Au cours du soulèvement populaire, des centaines de policiers choisissent de déserter, au lieu de participer dans la répression de leurs frères et sœurs nicaraguayens. À la mi-octobre 2018, Mikel Espinoza, rédacteur en chef du journal numérique du gouvernement El 19 Digital, en a ras-le-bol et quitte sa fonction, se réfugiant au Costa Rica. Pour lui, la goutte qui a fait déborder le vase, c’est la mort tragique d’une famille au complet, dont deux enfants, dans un incendie provoqué par les forces paramilitaires pro-Ortega. Mikel fait partie d’une cinquantaine de journalistes qui se sont vus obligés de quitter le Nicaragua.

La désertion de loin la plus pénible pour le régime Ortega-Murillo, cependant, est celle, toute récente, de l’un de ses plus proches alliés, Rafael Solis.

Solis a joué un rôle clé pour le couple, et ce depuis plusieurs années : c’est lui qui en 1999 aide Ortega à concocter un pacte avec l’ex-président, Arnoldo Alemán, ce qui permet aux deux d’échapper à des poursuites pénales, Ortega pour avoir abusé sexuellement Zoilamérica, sa belle-fille adolescente, et Alemán pour avoir empoché une partie substantielle de l’aide internationale suite à l’ouragan Mitch de 1998 ; c’est lui qui est garçon d’honneur au mariage Ortega-Murillo en 2005 ; et c’est encore lui qui manigance les choses afin qu’Ortega puisse se représenter aux élections de 2016, même si la constitution ne le permet pas.

Le 8 janvier 2019, ce très proche allié du couple présidentiel se rend au Costa Rica et publie une lettre annonçant sa démission de la Cours suprême de justice du Nicaragua ainsi que du FSLN dans lequel il milite depuis plus de 43 ans. Les raisons qu’il donne pour expliquer son geste sont cinglantes : Le récit de Daniel de Ortega et Murillo selon lequel le soulèvement populaire d’avril 2018 reflète une tentative de coup d’État, orchestrée et financée par la droite nicaraguayenne avec l’appui financier et médiatique des États-Unis, est faux. Ce couple porte la responsabilité de la plupart des morts, blessés et prisonniers politique, et de la chute libre dans laquelle se trouve présentement l’économie nicaraguayenne. Il se comporte comme dans une monarchie absolue, contrôlant toutes les institutions de l’État, y inclus le pouvoir judiciaire et même la Cour suprême de justice. En s’obstinant à rester au pouvoir par la répression, en réduisant les médias indépendants au silence, en refusant le Dialogue National sous la médiation de l’Église catholique appuyé par la grande majorité des Nicaraguayens, il sème les graines d’une possible guerre civile.

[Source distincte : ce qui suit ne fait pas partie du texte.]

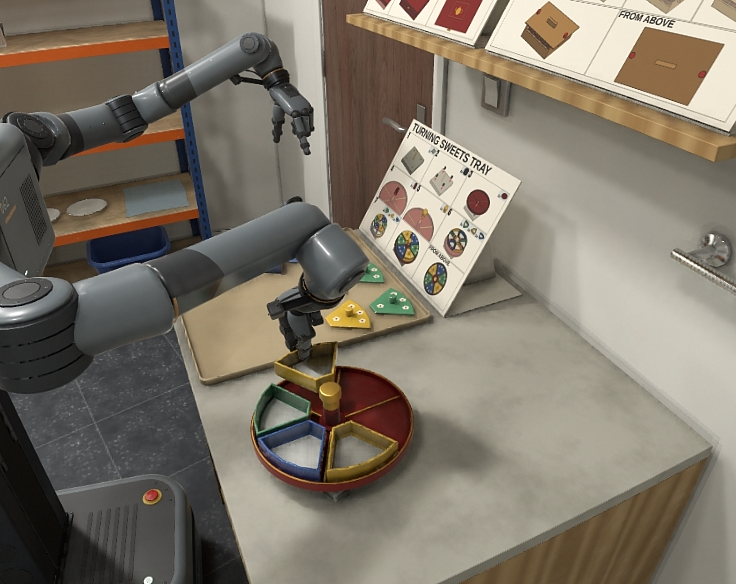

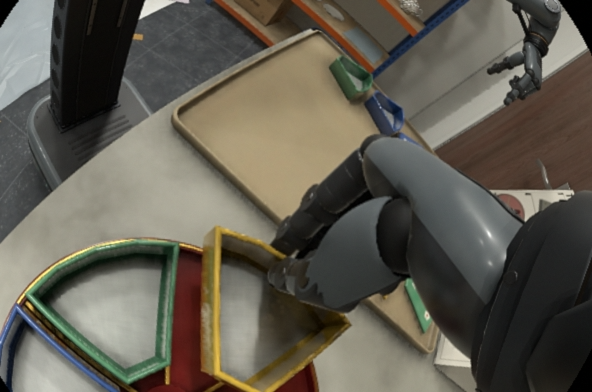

Survenant trois jours avant la session convoquée par l’OEA pour discuter de la situation nicaraguayenne, la démission de Solis sape la crédibilité du ministre des Affaires étrangères du Nicaragua, Denis Moncada, lorsque ce dernier affirme, dans un discours de 40 minutes, que le Nicaragua a été victime d’une tentative de coup d’État. Son silence par rapport à l’Affaire Solis en dit beaucoup plus que ses paroles.